I think the reason its setting FARGATE is because its inferring it from the ECS task that's launching the run, setting
use_current_ecs_task_config
to false would make it not do that
if you do that it's possible you'll need to add the
cluster
and/or
networkConfiguration
keys to
run_task_kwargs
as well
a
Hi @daniel, does it still take the task definition of the corresponding gRPC if I set the
use_current_ecs_task_config
to false? As we use 5 different shopfloors which each have a different gRPC containing a unique conda environment activated (this cannot change!).
Also, the error I got from boto3 was that it mentioned that you cannot have both
capacityProvider
and
launchType
defined. And this won't be solved when setting the
use_current_ecs_task_config
to false I assume (as it still takes a base configuration from somewhere that contains launchType)?
d
from looking through the code, I believe it will be solved, The only place we set FARGATE explicitly is when that is pulled from the current task
And yes setting, use_current_ecs_task_config to false shouldn't affect anything task definition related
a
Oke, will check this as soon as possible!

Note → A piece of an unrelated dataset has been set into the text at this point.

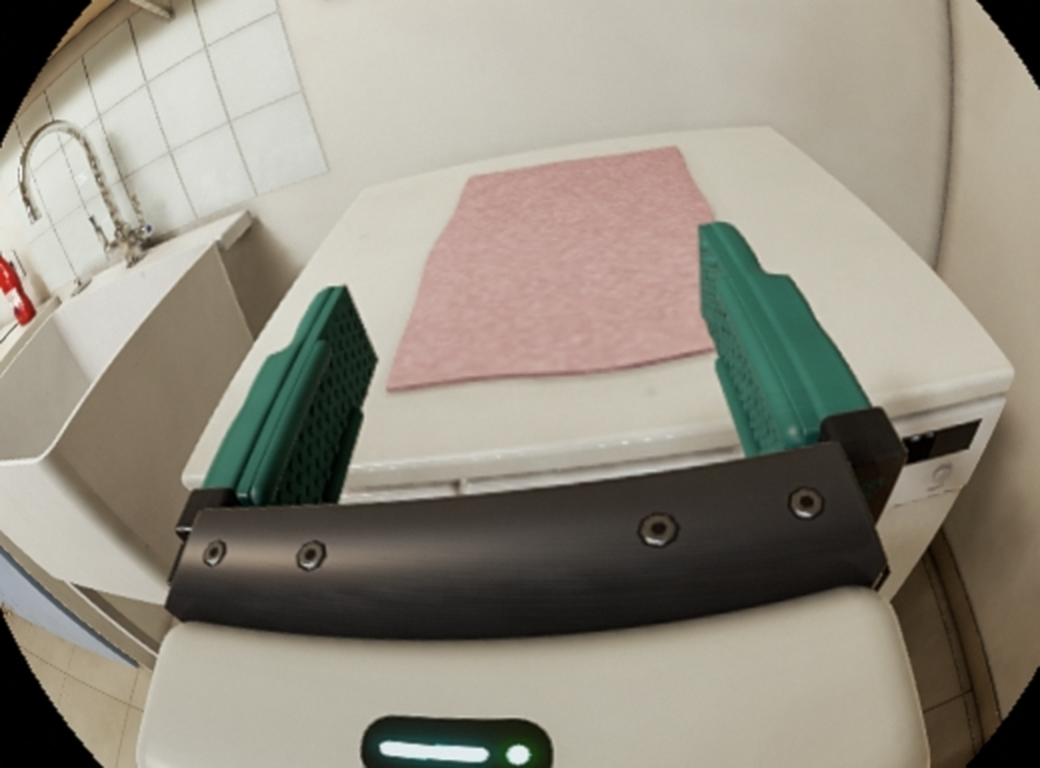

Thanks for the fast reply 🙂 What about the implementation of the Dagster reserved tag for setting the capacityProvider, as this enables job-level implementation rather than infrastructure wide? Would this be a relatively quick feature to built or does it have a lot of dependencies?
d
I think that would be a quick one - similar to this tag, but for run task kwargs instead of just overrides: https://github.com/dagster-io/dagster/blob/master/python_modules/libraries/dagster-aws/dagster_aws/ecs/launcher.py#L427
a
Do I then need to change my current issue to the Dagster reserved tag for setting
capacityProvider
?
d
You could edit that one or file a new one - i think the ask in the original issue is still reasonable (to not set the launchType if it will lead to an invalid configuration)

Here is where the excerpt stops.